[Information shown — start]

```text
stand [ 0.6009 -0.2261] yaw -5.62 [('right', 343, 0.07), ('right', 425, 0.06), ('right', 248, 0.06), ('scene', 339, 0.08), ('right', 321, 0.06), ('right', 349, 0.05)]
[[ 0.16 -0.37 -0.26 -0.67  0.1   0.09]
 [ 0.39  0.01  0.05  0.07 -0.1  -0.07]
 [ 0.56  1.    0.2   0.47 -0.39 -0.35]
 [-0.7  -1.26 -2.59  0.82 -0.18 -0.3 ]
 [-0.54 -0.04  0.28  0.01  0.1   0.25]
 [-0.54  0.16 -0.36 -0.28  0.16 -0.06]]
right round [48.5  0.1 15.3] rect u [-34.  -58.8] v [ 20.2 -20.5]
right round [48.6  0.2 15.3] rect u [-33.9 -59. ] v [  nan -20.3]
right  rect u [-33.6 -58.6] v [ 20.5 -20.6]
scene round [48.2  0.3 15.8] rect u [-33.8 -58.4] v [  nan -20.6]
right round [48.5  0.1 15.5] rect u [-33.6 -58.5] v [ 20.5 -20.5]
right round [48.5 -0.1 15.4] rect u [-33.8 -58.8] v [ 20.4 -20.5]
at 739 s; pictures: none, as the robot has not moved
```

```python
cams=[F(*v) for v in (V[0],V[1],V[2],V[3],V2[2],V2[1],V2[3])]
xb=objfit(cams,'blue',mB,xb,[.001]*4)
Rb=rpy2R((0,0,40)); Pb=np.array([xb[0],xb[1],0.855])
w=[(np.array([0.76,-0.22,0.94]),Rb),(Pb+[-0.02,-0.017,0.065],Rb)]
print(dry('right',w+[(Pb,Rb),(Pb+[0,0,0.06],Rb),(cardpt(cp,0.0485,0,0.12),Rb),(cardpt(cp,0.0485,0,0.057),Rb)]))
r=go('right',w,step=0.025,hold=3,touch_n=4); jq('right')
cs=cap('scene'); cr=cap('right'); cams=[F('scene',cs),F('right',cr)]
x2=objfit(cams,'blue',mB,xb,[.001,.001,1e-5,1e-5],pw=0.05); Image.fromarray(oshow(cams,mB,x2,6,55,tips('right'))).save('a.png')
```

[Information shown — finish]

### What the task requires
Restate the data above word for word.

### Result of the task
```text
stand [ 0.6009 -0.2261] yaw -5.62 [('right', 343, 0.07), ('right', 425, 0.06), ('right', 248, 0.06), ('scene', 339, 0.08), ('right', 321, 0.06), ('right', 349, 0.05)]
[[ 0.16 -0.37 -0.26 -0.67  0.1   0.09]
 [ 0.39  0.01  0.05  0.07 -0.1  -0.07]
 [ 0.56  1.    0.2   0.47 -0.39 -0.35]
 [-0.7  -1.26 -2.59  0.82 -0.18 -0.3 ]
 [-0.54 -0.04  0.28  0.01  0.1   0.25]
 [-0.54  0.16 -0.36 -0.28  0.16 -0.06]]
right round [48.5  0.1 15.3] rect u [-34.  -58.8] v [ 20.2 -20.5]
right round [48.6  0.2 15.3] rect u [-33.9 -59. ] v [  nan -20.3]
right  rect u [-33.6 -58.6] v [ 20.5 -20.6]
scene round [48.2  0.3 15.8] rect u [-33.8 -58.4] v [  nan -20.6]
right round [48.5  0.1 15.5] rect u [-33.6 -58.5] v [ 20.5 -20.5]
right round [48.5 -0.1 15.4] rect u [-33.8 -58.8] v [ 20.4 -20.5]
at 739 s; pictures: none, as the robot has not moved
```

```python
cams=[F(*v) for v in (V[0],V[1],V[2],V[3],V2[2],V2[1],V2[3])]
xb=objfit(cams,'blue',mB,xb,[.001]*4)
Rb=rpy2R((0,0,40)); Pb=np.array([xb[0],xb[1],0.855])
w=[(np.array([0.76,-0.22,0.94]),Rb),(Pb+[-0.02,-0.017,0.065],Rb)]
print(dry('right',w+[(Pb,Rb),(Pb+[0,0,0.06],Rb),(cardpt(cp,0.0485,0,0.12),Rb),(cardpt(cp,0.0485,0,0.057),Rb)]))
r=go('right',w,step=0.025,hold=3,touch_n=4); jq('right')
cs=cap('scene'); cr=cap('right'); cams=[F('scene',cs),F('right',cr)]
x2=objfit(cams,'blue',mB,xb,[.001,.001,1e-5,1e-5],pw=0.05); Image.fromarray(oshow(cams,mB,x2,6,55,tips('right'))).save('a.png')
```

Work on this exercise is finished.